Witnesses said these gunmen took up roofs and balconies of the three governmental buildings in the northern Gaza Strip city of Beit Lahia. 

Abu Husam, a spokesman for these gunmen from the Al-Aqsa Martyrs' Brigades, an armed wing of the ruling Fatah movement, told reporters that the PNA had promised to fold them into the Palestinian security forces, but this didn't come true.

Abu Husam warned if the PNA failed to react to their demand, they would escalate the armed protest.

In another development, Israeli warplanes hit targets in the Gaza Strip early on Tuesday as Israel followed through on a threat to enforce a buffer zone in the northern Gaza Strip to stop militant rocket fire at Israel.
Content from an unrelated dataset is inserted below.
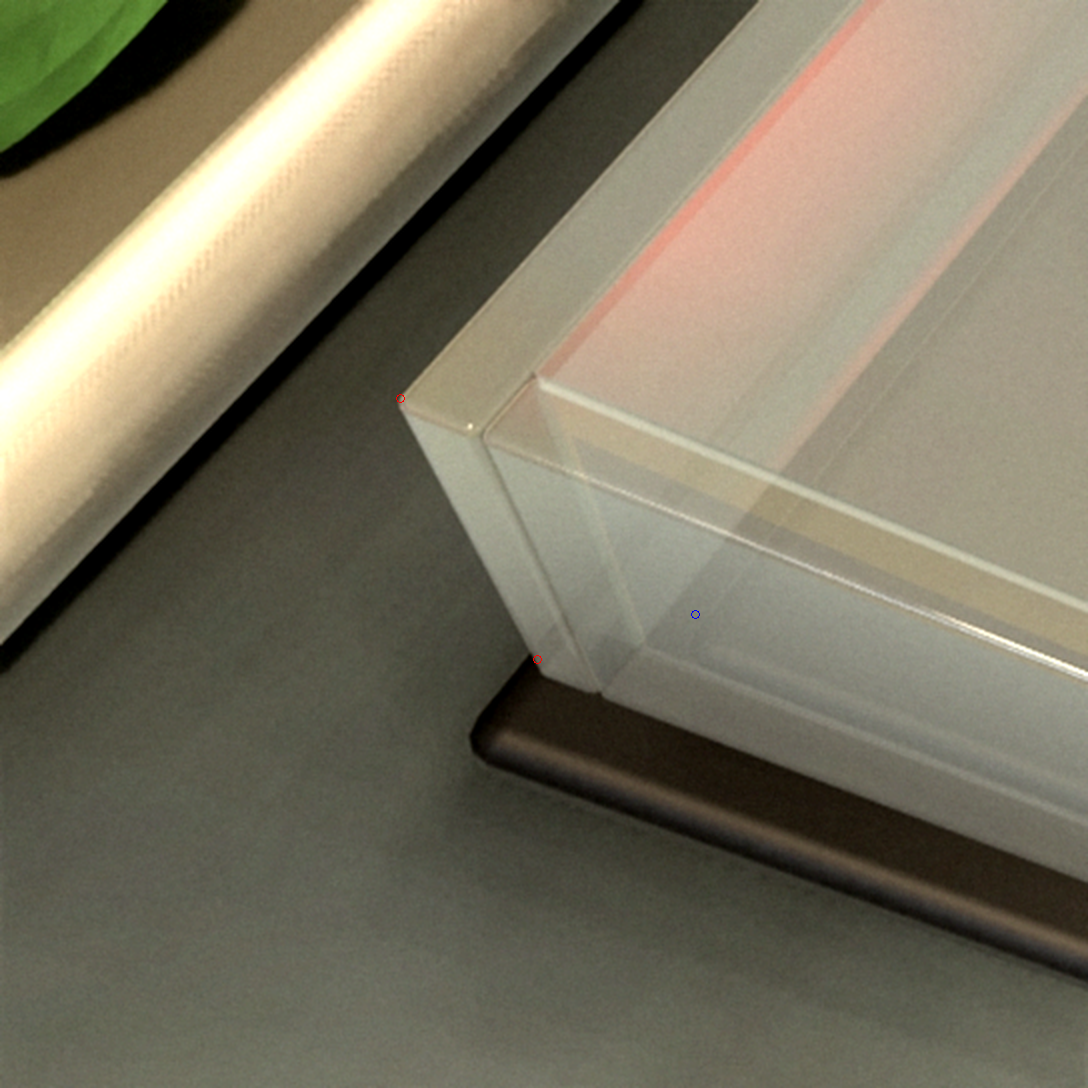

Helicopter gunships and fighter jets struck at least nine targets, cutting off electricity to a town in northern Gaza and cutting deep craters in half a dozen roads. Warplanes rocked Gaza City with two sonic booms at around dawn.

The Israeli army said it targeted two offices in Gaza used by the al-Aqsa Martyears Brigades, an armed group in President Mahmoud Abbas's Fatah faction, to plan attacks, and a bridge used to reach an area to fire rockets at Israel.
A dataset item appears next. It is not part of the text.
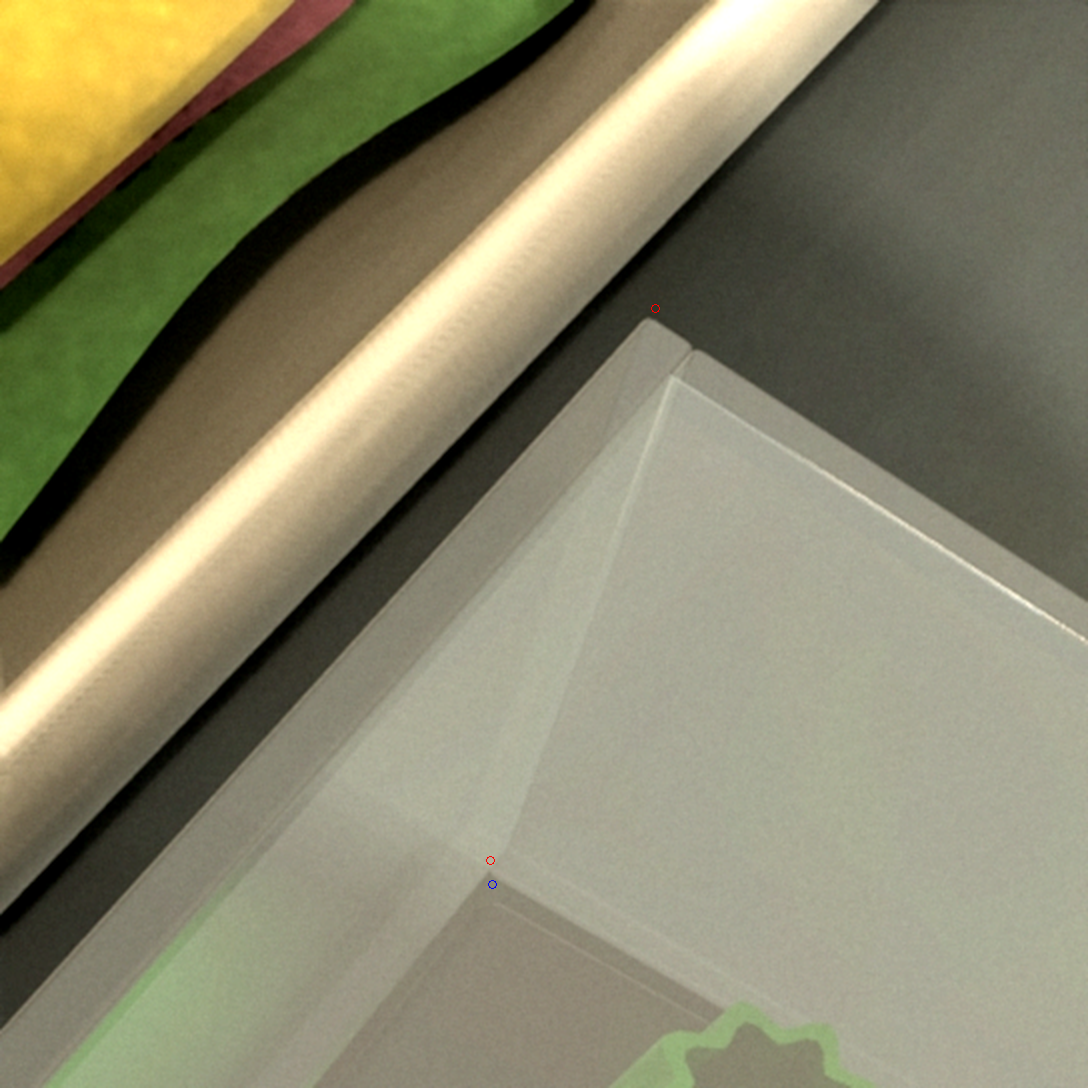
There were no casualties in the attacks which came after Israeli leaders vowed to intensify air strikes against militant targets in Gaza to halt rocket fire.

Early on Tuesday after two rocket strikes on farming communities in Israel, helicopters launched the first assaults and warplanes broke the sound barrier over Gaza.
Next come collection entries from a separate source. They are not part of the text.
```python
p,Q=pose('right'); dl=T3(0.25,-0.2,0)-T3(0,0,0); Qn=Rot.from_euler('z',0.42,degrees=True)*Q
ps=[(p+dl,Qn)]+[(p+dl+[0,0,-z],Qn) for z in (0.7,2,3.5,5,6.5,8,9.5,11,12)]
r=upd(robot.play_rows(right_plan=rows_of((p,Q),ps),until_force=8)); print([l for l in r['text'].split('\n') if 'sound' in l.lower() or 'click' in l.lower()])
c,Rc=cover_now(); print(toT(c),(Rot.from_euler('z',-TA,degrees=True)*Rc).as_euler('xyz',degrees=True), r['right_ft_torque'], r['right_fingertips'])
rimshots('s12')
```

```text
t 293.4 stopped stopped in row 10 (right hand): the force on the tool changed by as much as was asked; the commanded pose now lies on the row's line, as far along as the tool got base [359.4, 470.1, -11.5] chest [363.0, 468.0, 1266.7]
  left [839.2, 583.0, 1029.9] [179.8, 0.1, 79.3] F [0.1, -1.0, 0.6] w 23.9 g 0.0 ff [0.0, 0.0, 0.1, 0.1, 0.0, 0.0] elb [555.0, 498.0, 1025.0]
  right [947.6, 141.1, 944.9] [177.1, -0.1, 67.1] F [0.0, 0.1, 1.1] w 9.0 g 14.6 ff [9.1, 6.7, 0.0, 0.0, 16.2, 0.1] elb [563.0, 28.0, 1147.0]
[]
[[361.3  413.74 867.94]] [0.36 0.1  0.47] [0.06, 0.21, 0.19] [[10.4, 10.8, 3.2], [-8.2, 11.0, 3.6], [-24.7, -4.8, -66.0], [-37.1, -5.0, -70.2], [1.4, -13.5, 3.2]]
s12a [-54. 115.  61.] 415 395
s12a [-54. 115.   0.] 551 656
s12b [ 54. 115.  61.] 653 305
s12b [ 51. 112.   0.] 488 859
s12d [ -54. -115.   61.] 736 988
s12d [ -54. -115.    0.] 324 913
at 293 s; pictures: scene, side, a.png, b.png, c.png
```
"Both buildings (hit in the strikes) are used by the al-Aqsa brigades which is involved both in planning and firing rockets at Israel," an army spokeswoman said.

The north Gaza town of Beit Lahiya lost electric supply and half a dozen roads and a bridge were badly damaged by deep craters, witnesses said.

The makeshift rockets fired by Gaza militants rarely cause casualties, but could complicate Prime Minister Ariel Sharon's campaign for re-election in a March ballot on the strength of a Gaza pullout he had said would boost Israel's security.

The Haaretz newspaper said the army would "take more aggressive action in northern Gaza," and carve out a so-called security zone to prevent rocket firing from northern Gaza.

(Xinhua News Agency, Chinadaily.com via agencies December 28, 2005)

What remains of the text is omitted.